Shareholder Proposal to Elect Each Director Annually

✓ FOR
Filed by:John CheveddenIndividual ActivistGovernance
credible governance activist filerannual elections is mainstream governance best practicecompany has already proposed declassification in proposal 5

John Chevedden is a well-known individual governance activist with a strong track record of submitting substantive governance proposals, and annual director elections are a mainstream best-practice governance improvement that clearly benefits shareholders by increasing board accountability. The board itself has acknowledged this by bringing its own declassification proposal (Proposal 5) to a vote at this same meeting, rendering the conflict between management and this shareholder proposal largely moot.
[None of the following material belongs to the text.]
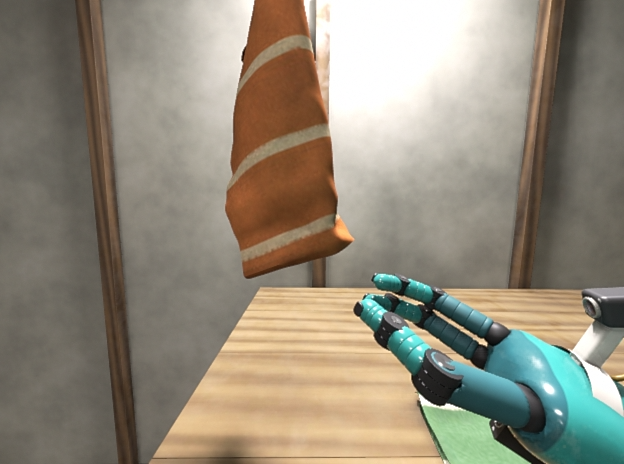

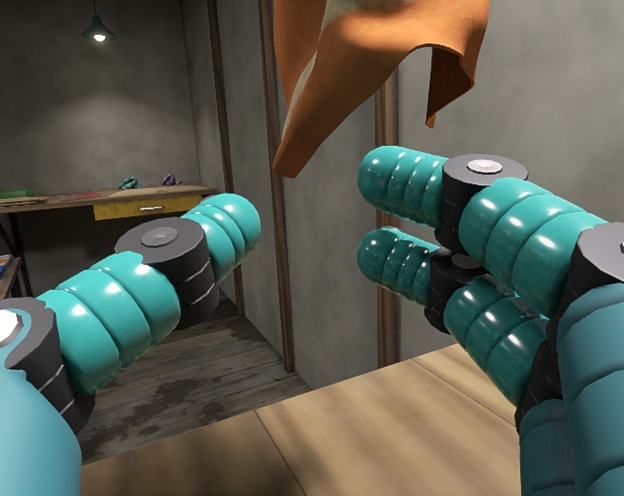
A vote FOR this advisory proposal reinforces the signal that shareholders want full annual elections and supports the board's own declassification initiative, even though Proposal 5 is the binding mechanism that will actually effect the change.

Overall Assessment

The 2026 FBIN ballot includes six proposals across director elections, auditor ratification, say on pay, two board-proposed governance improvements, and a shareholder proposal on declassification; the most significant governance actions are the board's own proposals to eliminate supermajority voting and declassify the board, both of which warrant support, while two of the three director nominees (Mackay and Pugliese) warrant AGAINST votes due to FBIN's severe stock underperformance of -93.6 percentage points versus the XLI sector ETF over three years. The Say on Pay vote warrants support given strong pay-mix design and a prior year approval rate of 87%, with realized pay already reduced significantly by below-target performance against the company's own incentive metrics.